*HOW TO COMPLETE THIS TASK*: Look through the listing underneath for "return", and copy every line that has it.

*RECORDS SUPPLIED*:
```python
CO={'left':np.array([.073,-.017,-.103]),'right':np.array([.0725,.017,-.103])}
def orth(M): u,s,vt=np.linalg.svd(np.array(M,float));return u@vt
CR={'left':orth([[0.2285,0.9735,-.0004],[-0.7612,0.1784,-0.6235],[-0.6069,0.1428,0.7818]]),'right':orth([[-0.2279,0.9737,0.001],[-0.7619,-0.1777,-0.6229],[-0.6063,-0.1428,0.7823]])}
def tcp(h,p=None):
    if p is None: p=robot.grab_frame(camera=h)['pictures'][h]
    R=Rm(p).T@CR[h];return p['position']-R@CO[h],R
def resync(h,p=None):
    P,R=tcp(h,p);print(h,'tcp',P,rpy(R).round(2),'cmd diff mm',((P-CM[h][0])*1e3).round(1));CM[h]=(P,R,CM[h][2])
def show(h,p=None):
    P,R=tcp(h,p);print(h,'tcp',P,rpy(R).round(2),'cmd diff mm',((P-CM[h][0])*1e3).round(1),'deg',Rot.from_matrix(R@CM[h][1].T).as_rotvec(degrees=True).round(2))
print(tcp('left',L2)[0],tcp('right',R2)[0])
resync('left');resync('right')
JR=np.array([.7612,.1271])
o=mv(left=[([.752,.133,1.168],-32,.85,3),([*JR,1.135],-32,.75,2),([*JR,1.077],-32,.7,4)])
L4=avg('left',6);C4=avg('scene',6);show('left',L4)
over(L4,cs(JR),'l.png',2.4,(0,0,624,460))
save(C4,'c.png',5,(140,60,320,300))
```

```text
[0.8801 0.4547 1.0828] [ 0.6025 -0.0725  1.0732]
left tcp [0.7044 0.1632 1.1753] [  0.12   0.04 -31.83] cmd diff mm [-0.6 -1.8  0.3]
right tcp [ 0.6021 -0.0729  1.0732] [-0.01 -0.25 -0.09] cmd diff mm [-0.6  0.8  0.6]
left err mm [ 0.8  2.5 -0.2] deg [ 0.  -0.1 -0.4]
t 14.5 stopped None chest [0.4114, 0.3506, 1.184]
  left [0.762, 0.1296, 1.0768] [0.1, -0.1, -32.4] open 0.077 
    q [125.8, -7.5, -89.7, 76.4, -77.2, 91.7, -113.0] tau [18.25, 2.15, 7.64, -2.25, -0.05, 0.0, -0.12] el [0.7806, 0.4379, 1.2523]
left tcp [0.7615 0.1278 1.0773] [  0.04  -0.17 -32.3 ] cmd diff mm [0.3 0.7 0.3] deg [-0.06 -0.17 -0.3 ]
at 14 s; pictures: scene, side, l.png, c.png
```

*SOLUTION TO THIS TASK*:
def orth(M): u,s,vt=np.linalg.svd(np.array(M,float));return u@vt
    R=Rm(p).T@CR[h];return p['position']-R@CO[h],R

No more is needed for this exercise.